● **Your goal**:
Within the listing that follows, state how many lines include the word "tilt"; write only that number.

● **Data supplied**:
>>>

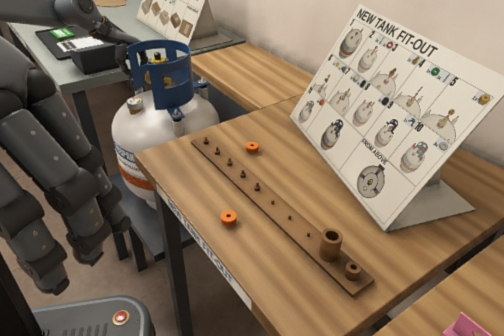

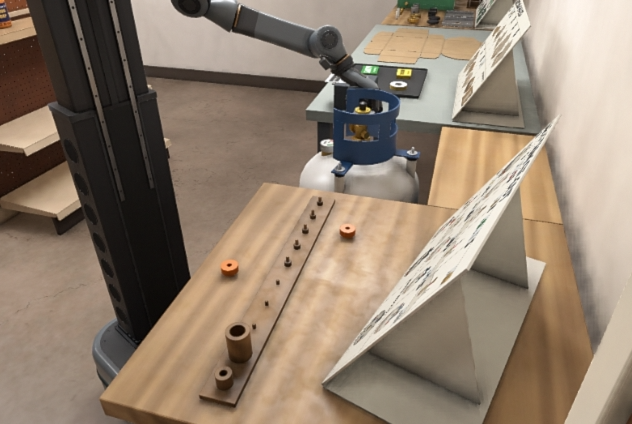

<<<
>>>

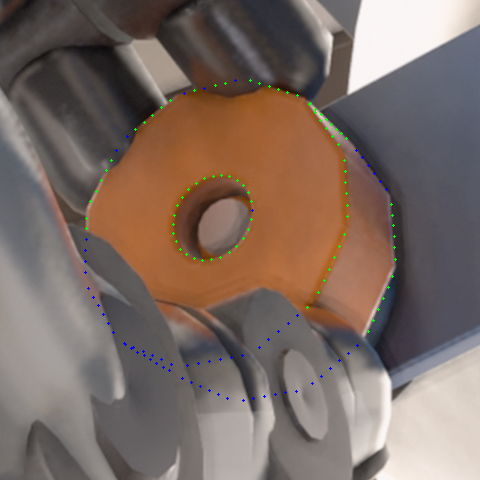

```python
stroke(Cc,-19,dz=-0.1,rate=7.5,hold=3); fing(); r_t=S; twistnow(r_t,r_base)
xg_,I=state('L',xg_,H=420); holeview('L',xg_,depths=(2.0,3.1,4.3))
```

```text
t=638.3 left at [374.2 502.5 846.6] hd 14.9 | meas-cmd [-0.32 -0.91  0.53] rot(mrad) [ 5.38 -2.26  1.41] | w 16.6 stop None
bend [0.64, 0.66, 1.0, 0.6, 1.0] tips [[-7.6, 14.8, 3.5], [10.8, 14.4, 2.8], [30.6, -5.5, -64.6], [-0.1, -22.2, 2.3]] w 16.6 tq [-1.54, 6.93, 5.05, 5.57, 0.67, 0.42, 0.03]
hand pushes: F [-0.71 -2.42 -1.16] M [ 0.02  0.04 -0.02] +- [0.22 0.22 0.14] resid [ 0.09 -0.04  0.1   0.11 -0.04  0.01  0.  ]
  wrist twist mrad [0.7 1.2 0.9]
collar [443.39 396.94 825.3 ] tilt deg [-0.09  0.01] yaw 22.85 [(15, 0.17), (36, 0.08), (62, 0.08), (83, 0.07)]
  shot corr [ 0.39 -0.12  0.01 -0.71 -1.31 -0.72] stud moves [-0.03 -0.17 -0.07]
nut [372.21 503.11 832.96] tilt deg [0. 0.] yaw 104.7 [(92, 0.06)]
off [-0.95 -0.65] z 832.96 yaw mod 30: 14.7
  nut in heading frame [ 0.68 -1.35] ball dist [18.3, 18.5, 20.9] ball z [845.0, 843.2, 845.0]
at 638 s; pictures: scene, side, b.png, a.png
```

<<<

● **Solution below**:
2